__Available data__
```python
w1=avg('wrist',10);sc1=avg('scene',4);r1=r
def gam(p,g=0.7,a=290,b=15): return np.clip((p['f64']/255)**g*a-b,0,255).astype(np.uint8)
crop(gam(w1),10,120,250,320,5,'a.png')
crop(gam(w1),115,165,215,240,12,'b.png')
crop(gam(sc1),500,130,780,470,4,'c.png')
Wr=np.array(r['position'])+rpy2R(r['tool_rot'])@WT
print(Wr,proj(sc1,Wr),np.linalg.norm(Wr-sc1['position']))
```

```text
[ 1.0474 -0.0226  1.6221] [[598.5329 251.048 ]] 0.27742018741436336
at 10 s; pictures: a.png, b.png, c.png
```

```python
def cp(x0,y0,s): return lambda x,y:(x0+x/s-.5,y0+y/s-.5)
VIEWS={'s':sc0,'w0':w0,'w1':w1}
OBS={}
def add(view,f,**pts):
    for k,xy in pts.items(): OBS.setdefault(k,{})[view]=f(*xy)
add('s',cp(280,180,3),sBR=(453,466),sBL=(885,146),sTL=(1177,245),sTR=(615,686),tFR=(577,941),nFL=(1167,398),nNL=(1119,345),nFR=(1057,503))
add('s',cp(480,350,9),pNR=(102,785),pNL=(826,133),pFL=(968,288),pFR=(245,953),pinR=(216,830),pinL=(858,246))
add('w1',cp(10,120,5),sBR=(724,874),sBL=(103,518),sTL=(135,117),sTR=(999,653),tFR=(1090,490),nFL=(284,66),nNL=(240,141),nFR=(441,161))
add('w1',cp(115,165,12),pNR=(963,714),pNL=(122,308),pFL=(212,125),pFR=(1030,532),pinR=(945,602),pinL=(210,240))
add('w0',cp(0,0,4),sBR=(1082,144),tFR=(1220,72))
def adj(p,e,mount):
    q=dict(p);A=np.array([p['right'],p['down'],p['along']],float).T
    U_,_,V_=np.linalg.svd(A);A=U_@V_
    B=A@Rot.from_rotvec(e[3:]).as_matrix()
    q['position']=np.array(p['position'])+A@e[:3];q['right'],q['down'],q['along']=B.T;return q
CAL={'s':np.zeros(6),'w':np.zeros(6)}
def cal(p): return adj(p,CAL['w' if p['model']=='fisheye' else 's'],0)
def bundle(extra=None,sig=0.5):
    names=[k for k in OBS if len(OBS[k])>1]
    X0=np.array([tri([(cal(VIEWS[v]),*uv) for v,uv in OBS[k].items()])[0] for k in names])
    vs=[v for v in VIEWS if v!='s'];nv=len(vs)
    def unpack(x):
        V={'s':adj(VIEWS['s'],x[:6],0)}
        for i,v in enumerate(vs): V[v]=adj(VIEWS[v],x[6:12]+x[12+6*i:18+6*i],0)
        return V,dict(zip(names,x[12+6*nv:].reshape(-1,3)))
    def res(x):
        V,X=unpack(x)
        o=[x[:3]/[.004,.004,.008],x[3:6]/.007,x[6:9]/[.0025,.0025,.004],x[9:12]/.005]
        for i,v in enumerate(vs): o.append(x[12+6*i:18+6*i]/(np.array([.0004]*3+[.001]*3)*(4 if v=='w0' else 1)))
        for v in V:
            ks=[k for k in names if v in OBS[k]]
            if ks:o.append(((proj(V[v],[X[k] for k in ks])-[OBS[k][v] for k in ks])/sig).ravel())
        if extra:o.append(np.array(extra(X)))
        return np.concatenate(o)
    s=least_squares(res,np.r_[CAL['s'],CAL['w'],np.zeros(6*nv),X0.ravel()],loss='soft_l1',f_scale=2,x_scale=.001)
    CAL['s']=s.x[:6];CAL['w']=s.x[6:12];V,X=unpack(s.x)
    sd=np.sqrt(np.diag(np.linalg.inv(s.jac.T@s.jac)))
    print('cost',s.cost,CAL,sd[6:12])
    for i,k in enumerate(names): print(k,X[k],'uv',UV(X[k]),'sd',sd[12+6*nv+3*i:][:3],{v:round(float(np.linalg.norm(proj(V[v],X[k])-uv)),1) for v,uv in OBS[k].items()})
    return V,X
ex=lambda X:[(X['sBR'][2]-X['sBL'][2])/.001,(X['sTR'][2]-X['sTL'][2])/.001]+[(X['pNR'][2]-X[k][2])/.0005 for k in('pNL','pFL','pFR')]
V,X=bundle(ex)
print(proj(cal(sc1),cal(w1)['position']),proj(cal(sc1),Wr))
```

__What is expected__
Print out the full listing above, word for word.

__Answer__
```python
w1=avg('wrist',10);sc1=avg('scene',4);r1=r
def gam(p,g=0.7,a=290,b=15): return np.clip((p['f64']/255)**g*a-b,0,255).astype(np.uint8)
crop(gam(w1),10,120,250,320,5,'a.png')
crop(gam(w1),115,165,215,240,12,'b.png')
crop(gam(sc1),500,130,780,470,4,'c.png')
Wr=np.array(r['position'])+rpy2R(r['tool_rot'])@WT
print(Wr,proj(sc1,Wr),np.linalg.norm(Wr-sc1['position']))
```

```text
[ 1.0474 -0.0226  1.6221] [[598.5329 251.048 ]] 0.27742018741436336
at 10 s; pictures: a.png, b.png, c.png
```

```python
def cp(x0,y0,s): return lambda x,y:(x0+x/s-.5,y0+y/s-.5)
VIEWS={'s':sc0,'w0':w0,'w1':w1}
OBS={}
def add(view,f,**pts):
    for k,xy in pts.items(): OBS.setdefault(k,{})[view]=f(*xy)
add('s',cp(280,180,3),sBR=(453,466),sBL=(885,146),sTL=(1177,245),sTR=(615,686),tFR=(577,941),nFL=(1167,398),nNL=(1119,345),nFR=(1057,503))
add('s',cp(480,350,9),pNR=(102,785),pNL=(826,133),pFL=(968,288),pFR=(245,953),pinR=(216,830),pinL=(858,246))
add('w1',cp(10,120,5),sBR=(724,874),sBL=(103,518),sTL=(135,117),sTR=(999,653),tFR=(1090,490),nFL=(284,66),nNL=(240,141),nFR=(441,161))
add('w1',cp(115,165,12),pNR=(963,714),pNL=(122,308),pFL=(212,125),pFR=(1030,532),pinR=(945,602),pinL=(210,240))
add('w0',cp(0,0,4),sBR=(1082,144),tFR=(1220,72))
def adj(p,e,mount):
    q=dict(p);A=np.array([p['right'],p['down'],p['along']],float).T
    U_,_,V_=np.linalg.svd(A);A=U_@V_
    B=A@Rot.from_rotvec(e[3:]).as_matrix()
    q['position']=np.array(p['position'])+A@e[:3];q['right'],q['down'],q['along']=B.T;return q
CAL={'s':np.zeros(6),'w':np.zeros(6)}
def cal(p): return adj(p,CAL['w' if p['model']=='fisheye' else 's'],0)
def bundle(extra=None,sig=0.5):
    names=[k for k in OBS if len(OBS[k])>1]
    X0=np.array([tri([(cal(VIEWS[v]),*uv) for v,uv in OBS[k].items()])[0] for k in names])
    vs=[v for v in VIEWS if v!='s'];nv=len(vs)
    def unpack(x):
        V={'s':adj(VIEWS['s'],x[:6],0)}
        for i,v in enumerate(vs): V[v]=adj(VIEWS[v],x[6:12]+x[12+6*i:18+6*i],0)
        return V,dict(zip(names,x[12+6*nv:].reshape(-1,3)))
    def res(x):
        V,X=unpack(x)
        o=[x[:3]/[.004,.004,.008],x[3:6]/.007,x[6:9]/[.0025,.0025,.004],x[9:12]/.005]
        for i,v in enumerate(vs): o.append(x[12+6*i:18+6*i]/(np.array([.0004]*3+[.001]*3)*(4 if v=='w0' else 1)))
        for v in V:
            ks=[k for k in names if v in OBS[k]]
            if ks:o.append(((proj(V[v],[X[k] for k in ks])-[OBS[k][v] for k in ks])/sig).ravel())
        if extra:o.append(np.array(extra(X)))
        return np.concatenate(o)
    s=least_squares(res,np.r_[CAL['s'],CAL['w'],np.zeros(6*nv),X0.ravel()],loss='soft_l1',f_scale=2,x_scale=.001)
    CAL['s']=s.x[:6];CAL['w']=s.x[6:12];V,X=unpack(s.x)
    sd=np.sqrt(np.diag(np.linalg.inv(s.jac.T@s.jac)))
    print('cost',s.cost,CAL,sd[6:12])
    for i,k in enumerate(names): print(k,X[k],'uv',UV(X[k]),'sd',sd[12+6*nv+3*i:][:3],{v:round(float(np.linalg.norm(proj(V[v],X[k])-uv)),1) for v,uv in OBS[k].items()})
    return V,X
ex=lambda X:[(X['sBR'][2]-X['sBL'][2])/.001,(X['sTR'][2]-X['sTL'][2])/.001]+[(X['pNR'][2]-X[k][2])/.0005 for k in('pNL','pFL','pFR')]
V,X=bundle(ex)
print(proj(cal(sc1),cal(w1)['position']),proj(cal(sc1),Wr))
```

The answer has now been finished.